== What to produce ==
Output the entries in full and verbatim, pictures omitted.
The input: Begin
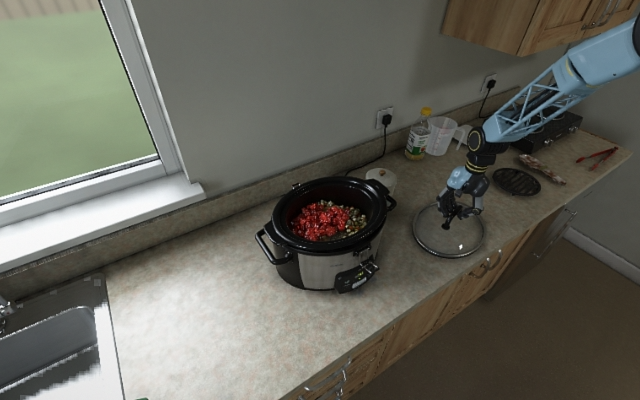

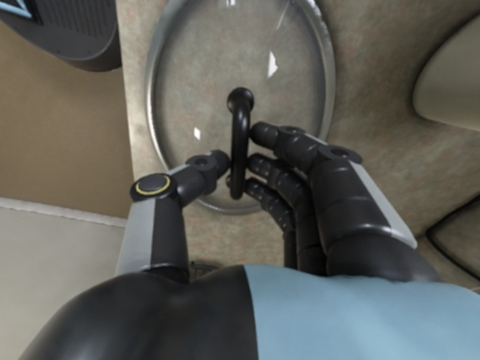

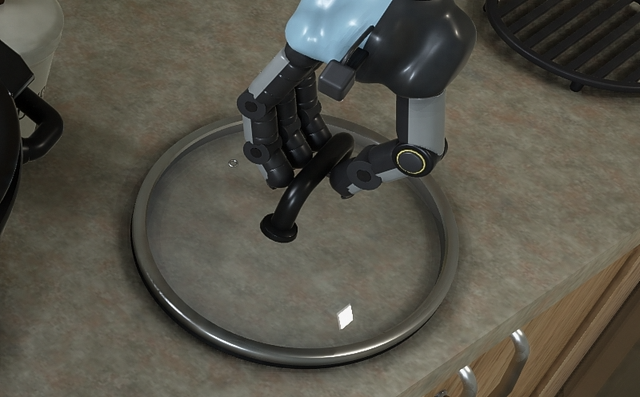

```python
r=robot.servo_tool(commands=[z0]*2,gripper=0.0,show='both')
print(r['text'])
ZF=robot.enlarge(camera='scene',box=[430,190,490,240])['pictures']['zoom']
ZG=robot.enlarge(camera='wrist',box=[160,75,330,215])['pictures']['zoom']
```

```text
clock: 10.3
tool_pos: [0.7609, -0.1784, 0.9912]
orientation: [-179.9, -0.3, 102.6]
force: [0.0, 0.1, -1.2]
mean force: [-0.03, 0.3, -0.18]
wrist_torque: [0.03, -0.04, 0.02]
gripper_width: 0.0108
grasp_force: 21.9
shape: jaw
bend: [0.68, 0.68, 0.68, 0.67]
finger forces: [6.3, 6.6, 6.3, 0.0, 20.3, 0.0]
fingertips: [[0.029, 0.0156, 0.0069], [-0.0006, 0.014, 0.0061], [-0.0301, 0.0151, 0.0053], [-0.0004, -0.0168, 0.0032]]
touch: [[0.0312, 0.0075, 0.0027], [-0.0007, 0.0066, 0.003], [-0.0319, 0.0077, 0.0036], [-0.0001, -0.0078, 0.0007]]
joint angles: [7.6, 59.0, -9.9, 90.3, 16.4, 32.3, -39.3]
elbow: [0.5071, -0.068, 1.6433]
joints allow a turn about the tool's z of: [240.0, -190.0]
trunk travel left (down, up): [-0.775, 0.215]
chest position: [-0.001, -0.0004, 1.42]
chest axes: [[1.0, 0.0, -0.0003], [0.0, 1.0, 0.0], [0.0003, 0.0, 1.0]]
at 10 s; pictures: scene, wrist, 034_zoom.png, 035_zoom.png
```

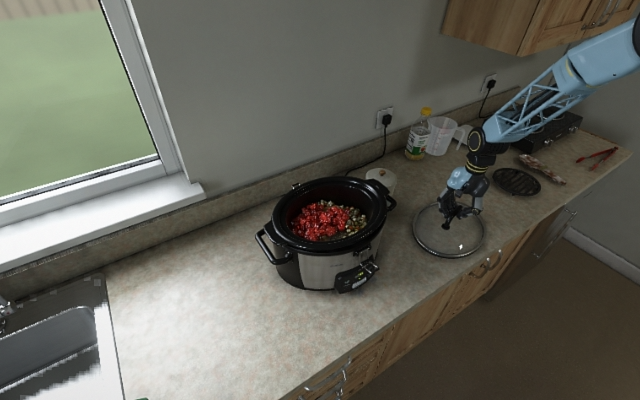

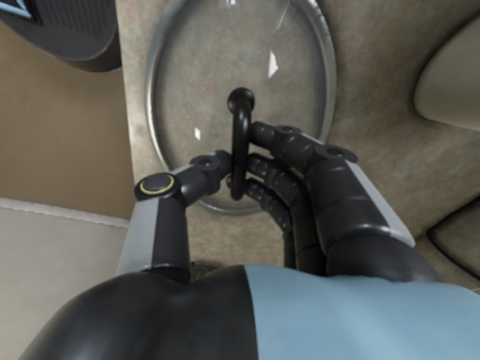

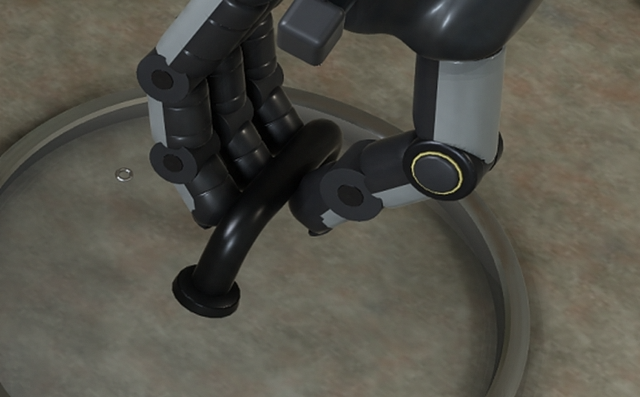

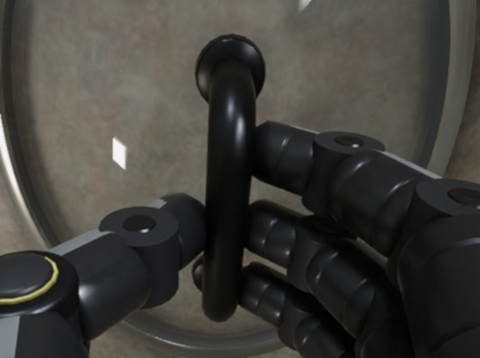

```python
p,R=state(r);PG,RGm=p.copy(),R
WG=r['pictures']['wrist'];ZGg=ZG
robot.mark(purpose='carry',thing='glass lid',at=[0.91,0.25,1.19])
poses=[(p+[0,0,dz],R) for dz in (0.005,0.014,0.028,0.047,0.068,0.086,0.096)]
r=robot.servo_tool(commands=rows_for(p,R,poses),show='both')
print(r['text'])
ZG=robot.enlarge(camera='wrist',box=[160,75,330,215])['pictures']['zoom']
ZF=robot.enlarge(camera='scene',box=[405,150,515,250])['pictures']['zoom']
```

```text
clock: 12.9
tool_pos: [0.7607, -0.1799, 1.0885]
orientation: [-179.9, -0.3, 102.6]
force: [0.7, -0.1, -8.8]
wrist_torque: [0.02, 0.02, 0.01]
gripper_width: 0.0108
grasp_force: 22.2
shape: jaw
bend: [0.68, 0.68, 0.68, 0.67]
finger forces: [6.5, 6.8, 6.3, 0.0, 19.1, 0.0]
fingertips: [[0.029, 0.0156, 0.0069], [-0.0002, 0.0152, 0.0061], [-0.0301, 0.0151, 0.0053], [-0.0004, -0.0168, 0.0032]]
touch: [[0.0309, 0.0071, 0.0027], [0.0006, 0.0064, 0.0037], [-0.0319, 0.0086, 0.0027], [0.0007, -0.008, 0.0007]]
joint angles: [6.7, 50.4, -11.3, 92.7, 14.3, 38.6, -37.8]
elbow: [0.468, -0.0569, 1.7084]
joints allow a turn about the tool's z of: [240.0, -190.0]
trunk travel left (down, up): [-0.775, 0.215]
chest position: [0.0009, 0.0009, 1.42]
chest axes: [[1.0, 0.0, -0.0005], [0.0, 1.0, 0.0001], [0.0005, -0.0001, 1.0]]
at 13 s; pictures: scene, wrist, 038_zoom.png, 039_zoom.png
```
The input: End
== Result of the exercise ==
```python
r=robot.servo_tool(commands=[z0]*2,gripper=0.0,show='both')
print(r['text'])
ZF=robot.enlarge(camera='scene',box=[430,190,490,240])['pictures']['zoom']
ZG=robot.enlarge(camera='wrist',box=[160,75,330,215])['pictures']['zoom']
```

```text
clock: 10.3
tool_pos: [0.7609, -0.1784, 0.9912]
orientation: [-179.9, -0.3, 102.6]
force: [0.0, 0.1, -1.2]
mean force: [-0.03, 0.3, -0.18]
wrist_torque: [0.03, -0.04, 0.02]
gripper_width: 0.0108
grasp_force: 21.9
shape: jaw
bend: [0.68, 0.68, 0.68, 0.67]
finger forces: [6.3, 6.6, 6.3, 0.0, 20.3, 0.0]
fingertips: [[0.029, 0.0156, 0.0069], [-0.0006, 0.014, 0.0061], [-0.0301, 0.0151, 0.0053], [-0.0004, -0.0168, 0.0032]]
touch: [[0.0312, 0.0075, 0.0027], [-0.0007, 0.0066, 0.003], [-0.0319, 0.0077, 0.0036], [-0.0001, -0.0078, 0.0007]]
joint angles: [7.6, 59.0, -9.9, 90.3, 16.4, 32.3, -39.3]
elbow: [0.5071, -0.068, 1.6433]
joints allow a turn about the tool's z of: [240.0, -190.0]
trunk travel left (down, up): [-0.775, 0.215]
chest position: [-0.001, -0.0004, 1.42]
chest axes: [[1.0, 0.0, -0.0003], [0.0, 1.0, 0.0], [0.0003, 0.0, 1.0]]
at 10 s; pictures: scene, wrist, 034_zoom.png, 035_zoom.png
```





```python
p,R=state(r);PG,RGm=p.copy(),R
WG=r['pictures']['wrist'];ZGg=ZG
robot.mark(purpose='carry',thing='glass lid',at=[0.91,0.25,1.19])
poses=[(p+[0,0,dz],R) for dz in (0.005,0.014,0.028,0.047,0.068,0.086,0.096)]
r=robot.servo_tool(commands=rows_for(p,R,poses),show='both')
print(r['text'])
ZG=robot.enlarge(camera='wrist',box=[160,75,330,215])['pictures']['zoom']
ZF=robot.enlarge(camera='scene',box=[405,150,515,250])['pictures']['zoom']
```

```text
clock: 12.9
tool_pos: [0.7607, -0.1799, 1.0885]
orientation: [-179.9, -0.3, 102.6]
force: [0.7, -0.1, -8.8]
wrist_torque: [0.02, 0.02, 0.01]
gripper_width: 0.0108
grasp_force: 22.2
shape: jaw
bend: [0.68, 0.68, 0.68, 0.67]
finger forces: [6.5, 6.8, 6.3, 0.0, 19.1, 0.0]
fingertips: [[0.029, 0.0156, 0.0069], [-0.0002, 0.0152, 0.0061], [-0.0301, 0.0151, 0.0053], [-0.0004, -0.0168, 0.0032]]
touch: [[0.0309, 0.0071, 0.0027], [0.0006, 0.0064, 0.0037], [-0.0319, 0.0086, 0.0027], [0.0007, -0.008, 0.0007]]
joint angles: [6.7, 50.4, -11.3, 92.7, 14.3, 38.6, -37.8]
elbow: [0.468, -0.0569, 1.7084]
joints allow a turn about the tool's z of: [240.0, -190.0]
trunk travel left (down, up): [-0.775, 0.215]
chest position: [0.0009, 0.0009, 1.42]
chest axes: [[1.0, 0.0, -0.0005], [0.0, 1.0, 0.0001], [0.0005, -0.0001, 1.0]]
at 13 s; pictures: scene, wrist, 038_zoom.png, 039_zoom.png
```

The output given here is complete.